An example in $\ell^2(\mathbb{N})$ in its weak topology:
For $m \in \mathbb{N}\setminus \{0\}$, let
$$A_m = \bigl\{ x \in \ell^2(\mathbb{N}) : \lVert x\rVert_2 = m, \bigl(n \leqslant \tfrac{m(m-1)}{2} \lor n > \tfrac{m(m+1)}{2}\bigr) \implies x_n = 0\bigr\}$$
and define
$$A = \bigcup_{m = 1}^{\infty} A_m\,.$$
Then the intersection of $A$ with every closed and bounded set is compact (even in the strong topology), thus all accumulation points of bounded nets in $A$ lie in $A$, in particular if a bounded net in $A$ converges to $x_0$, then $x_0 \in A$.
But $A$ is not weakly closed, we have $0 \in \operatorname{cl}_w(A) \setminus A$. For every weak neighbourhood of $0$ contains one of the form
$$V(\varepsilon;\xi_1, \dotsc, \xi_k) = \{ x \in \ell^2(\mathbb{N}) : \lvert\langle x, \xi_j\rangle\rvert < \varepsilon \text{ for } 1 \leqslant j \leqslant k\} $$
where $k \in \mathbb{N}$, $\xi_1,\dotsc,\xi_k \in \ell^2(\mathbb{N})$, and $\varepsilon > 0$. And $V(\varepsilon;\xi_1,\dotsc,\xi_k) \cap A_m \neq \varnothing$ for all $m > k$.
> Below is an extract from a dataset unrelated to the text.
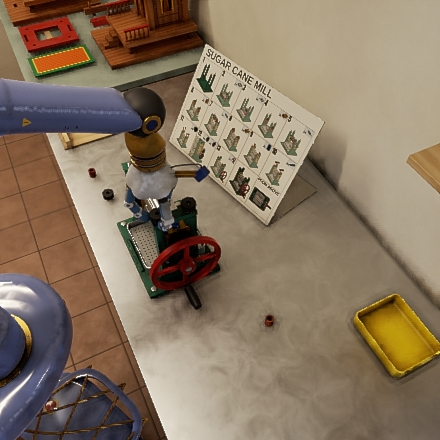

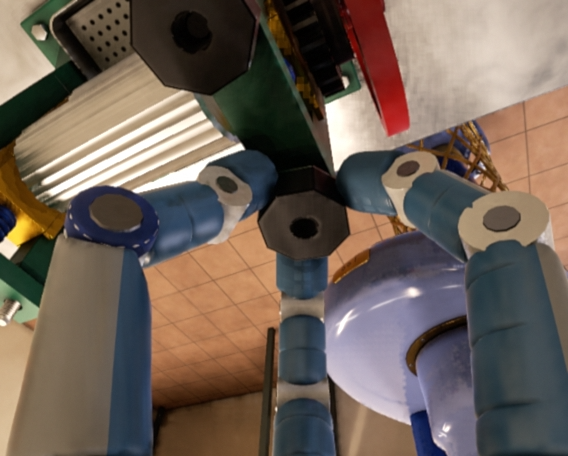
This construction can be imitated in every infinite-dimensional normed space and yields a set that isn't weakly closed but whose intersection with every weakly closed bounded set is weakly closed.
The property holds (as you know) in every metrisable topological vector space.
For convex $A$ we have the equivalence
$$A\text{ closed} \iff (A\cap B)\text{ closed for all closed and bounded } B$$
if $X$ carries the weak topology of an originally locally convex and metrisable space. In particular in the weak topology of a Banach space, closed convex sets can be characterised by the convergence of bounded nets.